Graduate Student, Hasty laboratory
BS, University of Richmond (2013)
Our lab studies the intersection of metabolism and immunology, with an emphasis on how obesity-related inflammation impacts metabolic disease progression. For my project, I am studying relationship between complement factor 5 of the innate immune system and insulin receptor processing and resultant insulin signaling. We have evidence that this protein is necessary for proper insulin action, so I am working to determine how the pathways are connected to ensure metabolic homeostasis.
Graduate Student, Blakely laboratory
BS, University of Vermont (2012)
My research explores the molecular underpinnings of serotonin transporter (SERT) regulation. More specifically, I am building on the discovery of multiple, functional SERT coding variants in subjects with autism spectrum disorder (ASD) that display altered regulation through PKG and p38 MAPK-linked pathways. The availability of a mouse model expressing the most common of these variants, SERT Ala56, provides a key opportunity to examine how disrupted SERT function and regulation leads to risk for ASD and other disorders associated with perturbed serotonin signaling.
Graduate Student, N. Brown laboratory
MS, Northern Arizona University (2012)
BS, University of Arizona (2009)
My research focuses on leveraging electronic health records and genetics to enhance our understanding and treatment of resistant hypertension. By identifying patients within Vanderbilt's BioVU that have resistant hypertension we intend to test specific genetic variants to potentially identify a novel antihypertensive therapeutic. I am also using the population to determine if there are genetic predictors that predispose patients to attenuated responses to specific antihypertensive therapies.
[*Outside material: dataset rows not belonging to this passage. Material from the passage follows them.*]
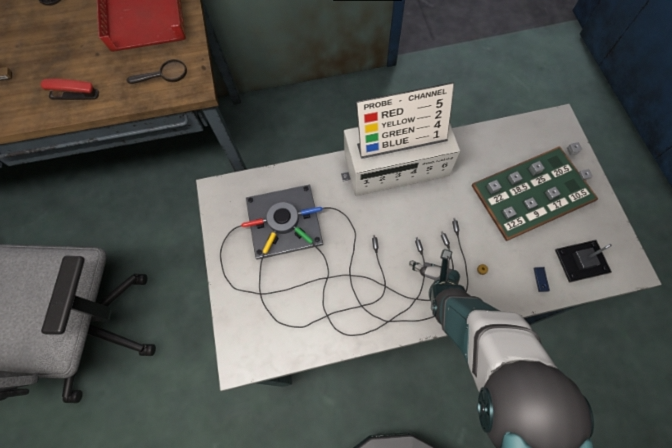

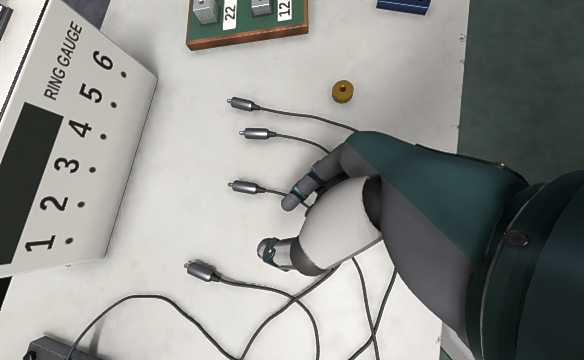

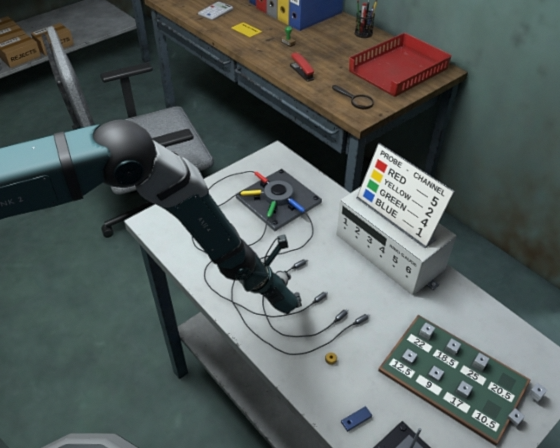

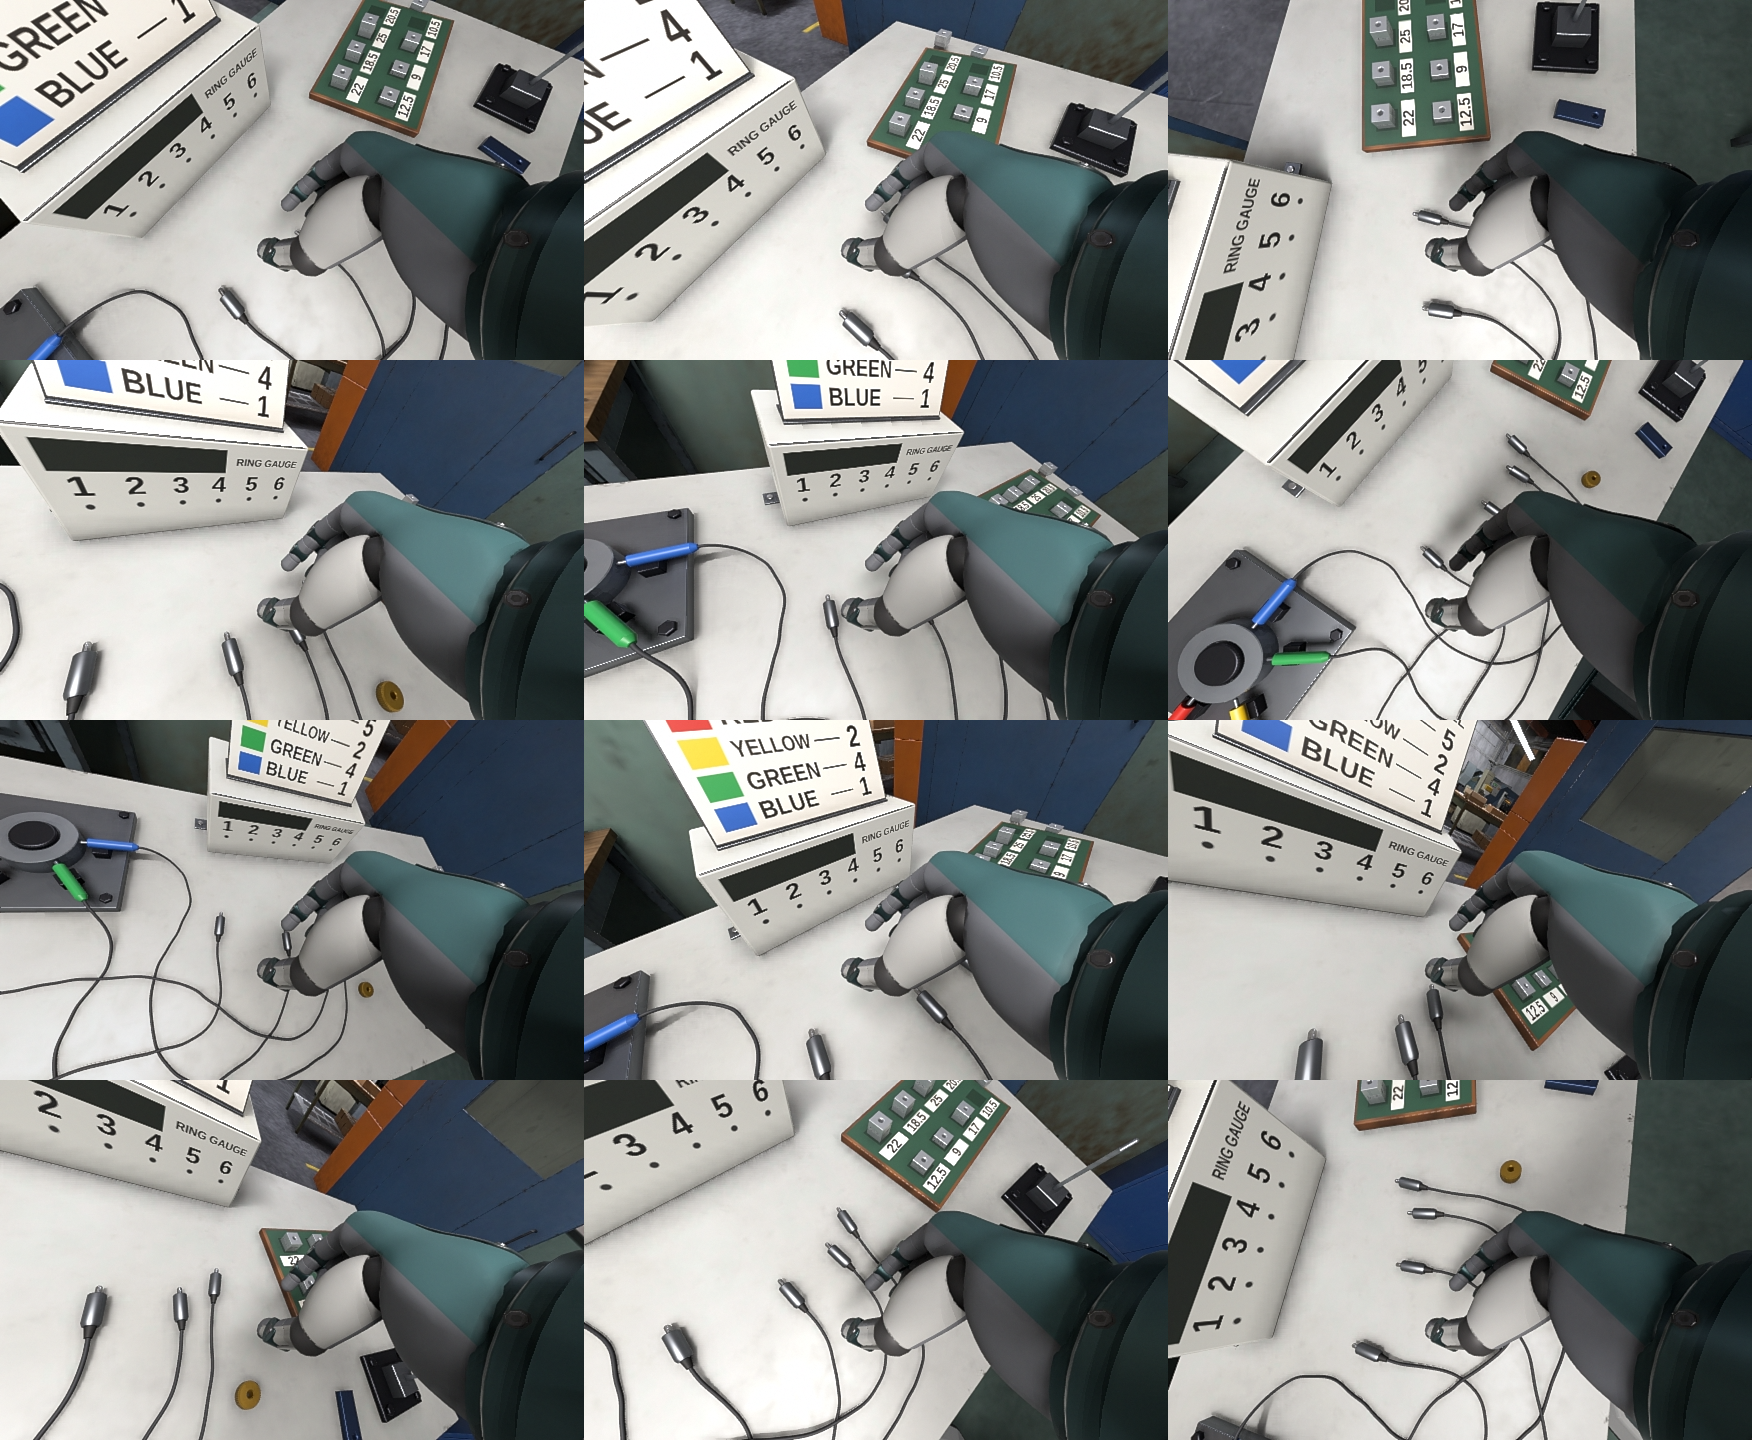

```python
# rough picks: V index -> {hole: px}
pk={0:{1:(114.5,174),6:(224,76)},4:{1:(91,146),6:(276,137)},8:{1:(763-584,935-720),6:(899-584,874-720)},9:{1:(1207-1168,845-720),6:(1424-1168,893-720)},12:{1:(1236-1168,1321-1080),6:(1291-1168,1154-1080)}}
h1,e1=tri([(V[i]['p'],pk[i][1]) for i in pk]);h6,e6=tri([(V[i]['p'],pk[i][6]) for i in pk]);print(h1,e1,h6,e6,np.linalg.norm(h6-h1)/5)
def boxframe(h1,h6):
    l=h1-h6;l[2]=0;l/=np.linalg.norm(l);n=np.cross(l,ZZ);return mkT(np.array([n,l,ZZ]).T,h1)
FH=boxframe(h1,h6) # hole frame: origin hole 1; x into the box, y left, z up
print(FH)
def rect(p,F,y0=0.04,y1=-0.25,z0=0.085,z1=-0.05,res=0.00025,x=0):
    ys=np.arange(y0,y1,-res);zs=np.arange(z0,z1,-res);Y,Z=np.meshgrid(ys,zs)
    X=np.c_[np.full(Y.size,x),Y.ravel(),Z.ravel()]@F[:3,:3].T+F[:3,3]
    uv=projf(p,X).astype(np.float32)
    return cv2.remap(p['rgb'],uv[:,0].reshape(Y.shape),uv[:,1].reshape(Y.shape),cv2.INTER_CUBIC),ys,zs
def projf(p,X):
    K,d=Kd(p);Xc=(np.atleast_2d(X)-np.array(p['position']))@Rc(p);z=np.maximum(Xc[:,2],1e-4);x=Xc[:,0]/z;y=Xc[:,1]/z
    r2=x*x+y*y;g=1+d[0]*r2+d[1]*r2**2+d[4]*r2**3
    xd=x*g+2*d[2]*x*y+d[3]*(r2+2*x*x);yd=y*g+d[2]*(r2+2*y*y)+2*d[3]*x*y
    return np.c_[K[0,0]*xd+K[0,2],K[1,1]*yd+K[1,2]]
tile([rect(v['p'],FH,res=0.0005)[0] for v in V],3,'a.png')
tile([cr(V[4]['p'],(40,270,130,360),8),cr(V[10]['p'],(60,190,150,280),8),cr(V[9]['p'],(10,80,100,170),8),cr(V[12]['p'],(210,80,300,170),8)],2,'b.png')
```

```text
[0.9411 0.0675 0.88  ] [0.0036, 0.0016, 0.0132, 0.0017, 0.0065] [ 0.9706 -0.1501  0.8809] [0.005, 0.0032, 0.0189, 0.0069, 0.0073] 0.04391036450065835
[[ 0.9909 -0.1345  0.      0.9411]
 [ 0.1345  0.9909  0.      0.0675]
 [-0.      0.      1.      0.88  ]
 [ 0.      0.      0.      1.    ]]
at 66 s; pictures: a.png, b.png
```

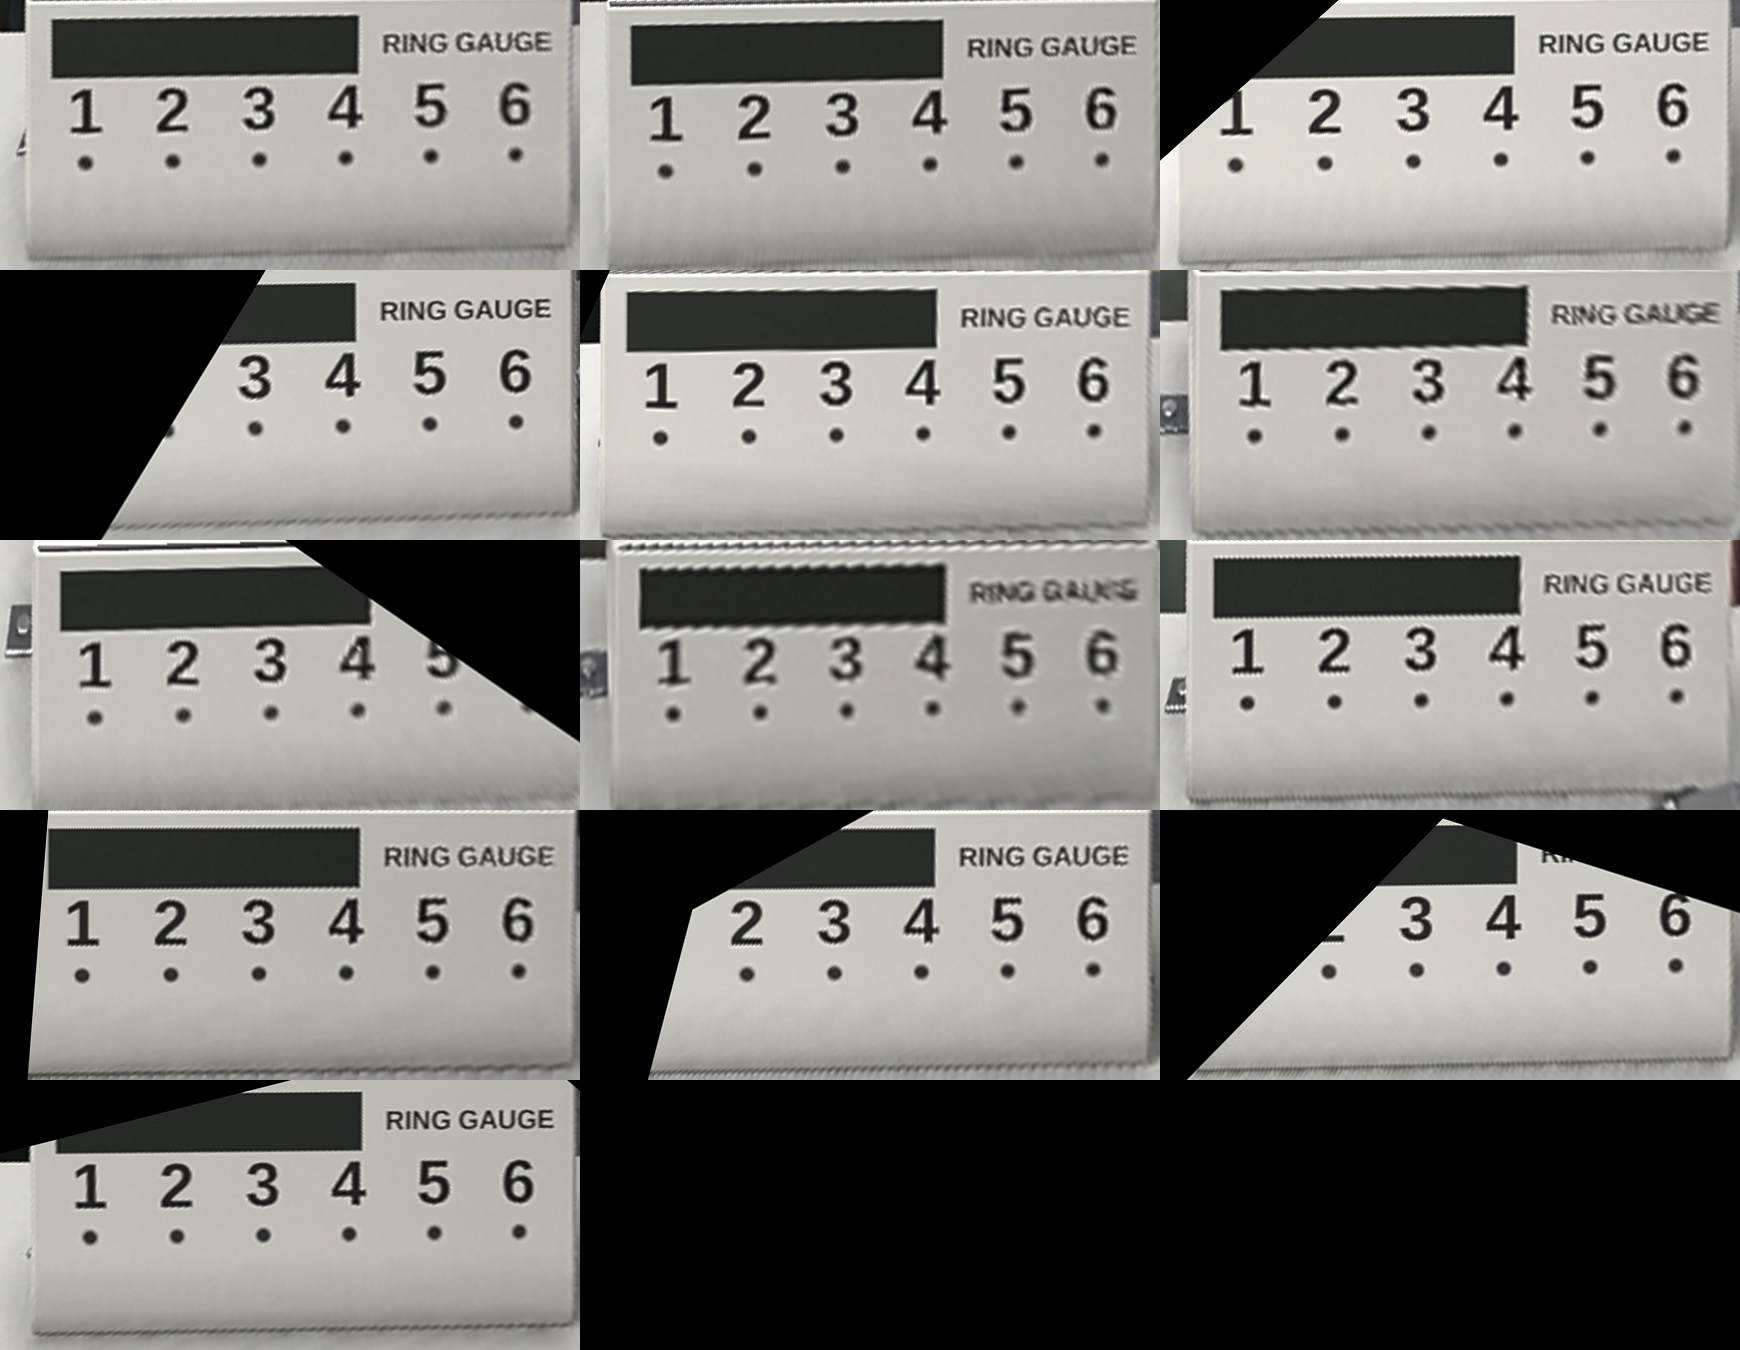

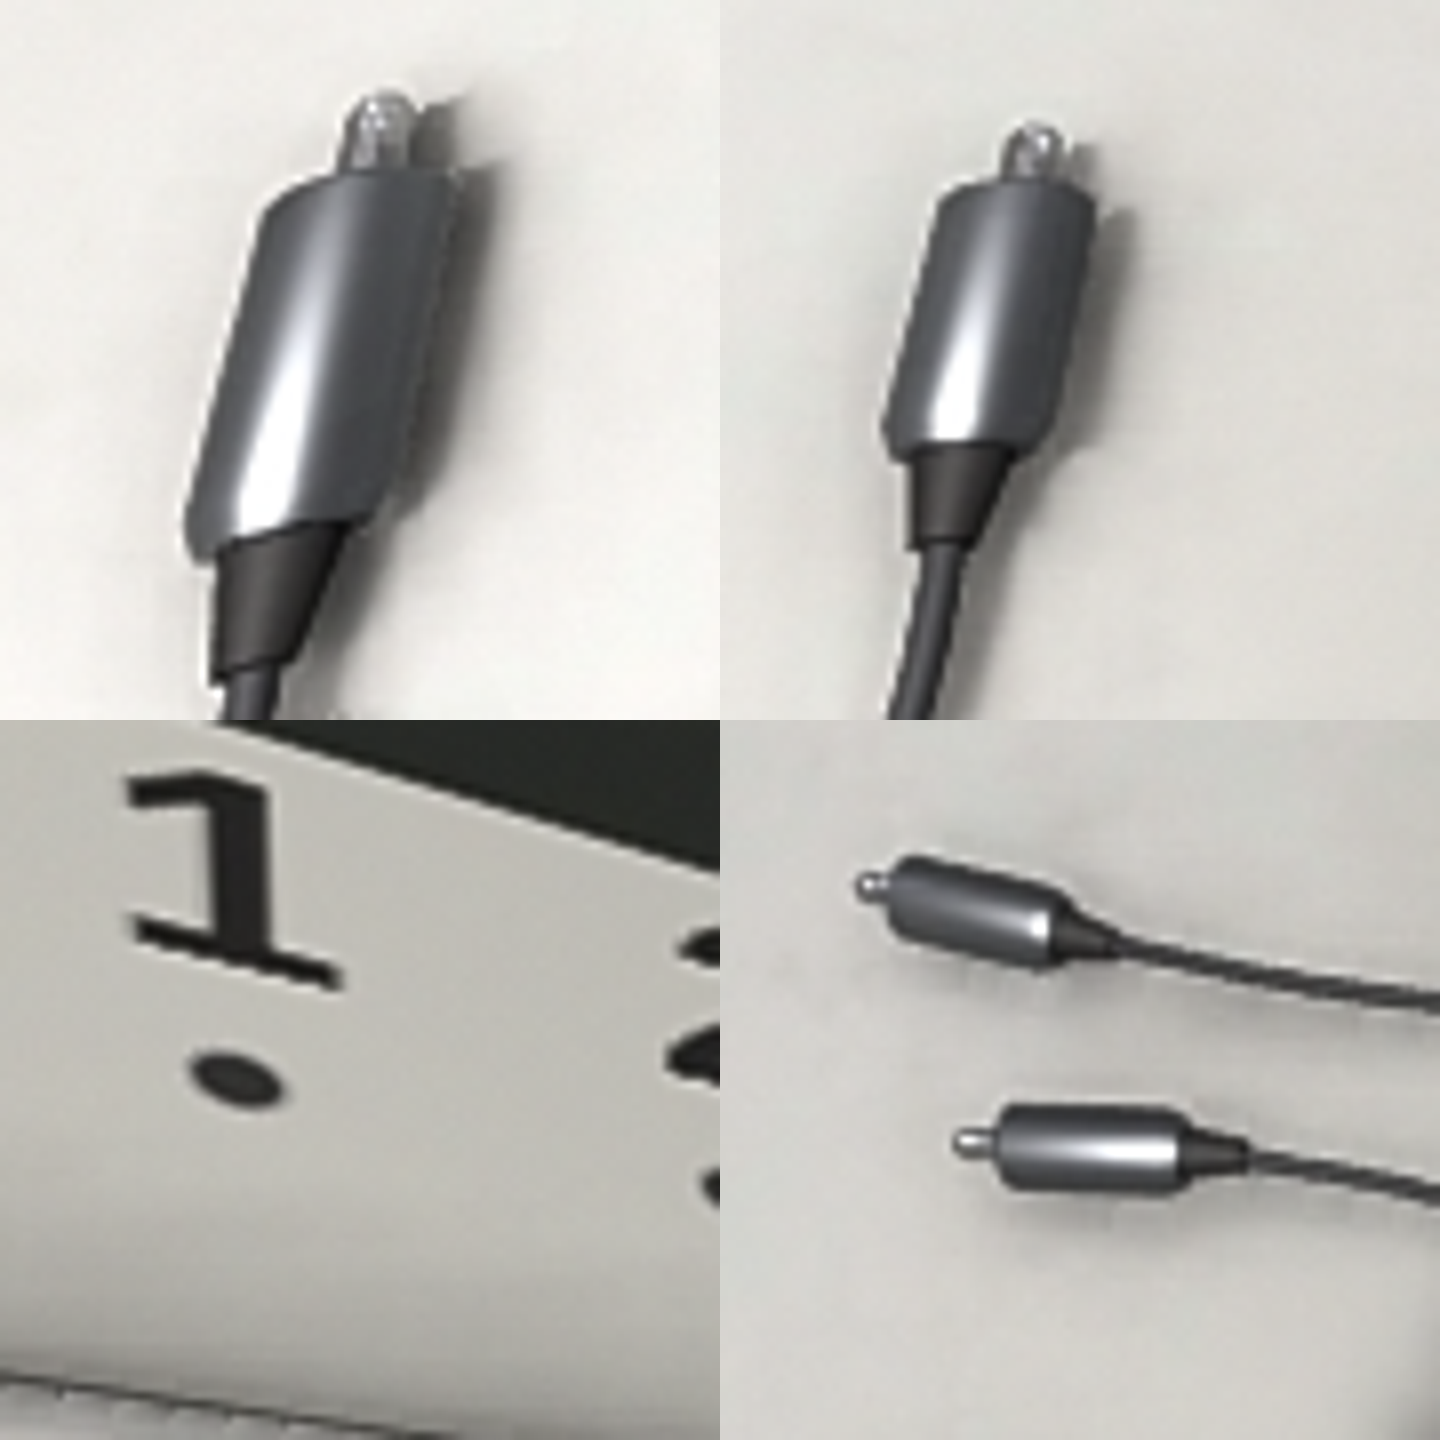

Graduate Student, Hadjfrangiskou laboratory
BS, Florida State University (2014)
My research is driven by an interest in antibiotics, infectious diseases, and cellular signaling. My thesis work focuses on understanding the signaling networks that Uropathogenic E. coli use throughout pathogenesis to acquire vital nutrients, respond to hazards, and to regulate virulence factors, with an overarching goal to develop new antimicrobial therapies targeting these systems.
Graduate Student, Arinze laboratory (Meharry Medical College Student)
BS, Howard University (2002)
Graduate Student, Hamm laboratory
BS, University of California, San Diego (2010)
Regulation of neurotransmitter release by activated Gi/o-type G-protein coupled receptors (GPCRs) is of relevance to not only normal brain function and but also to neural disease, such as anxiety, depression, and working memory deficiency disorders. From various known mechanisms, I am particularly interested in Gbg, one of the essential signaling units of activated GPCRs, and their interaction with soluble N-ethylmaleimide-sensitive factor attachment protein receptor (SNARE). Using biophysical and biochemical approaches such as a quantitative mass spectrometric targeted multiple reaction monitoring, I intend to elucidate the in vivo expression and localization of neuronal Gb and Gg subunits, and Gbg specificity to auto- and hetero a2a adrenergic receptors and SNARE.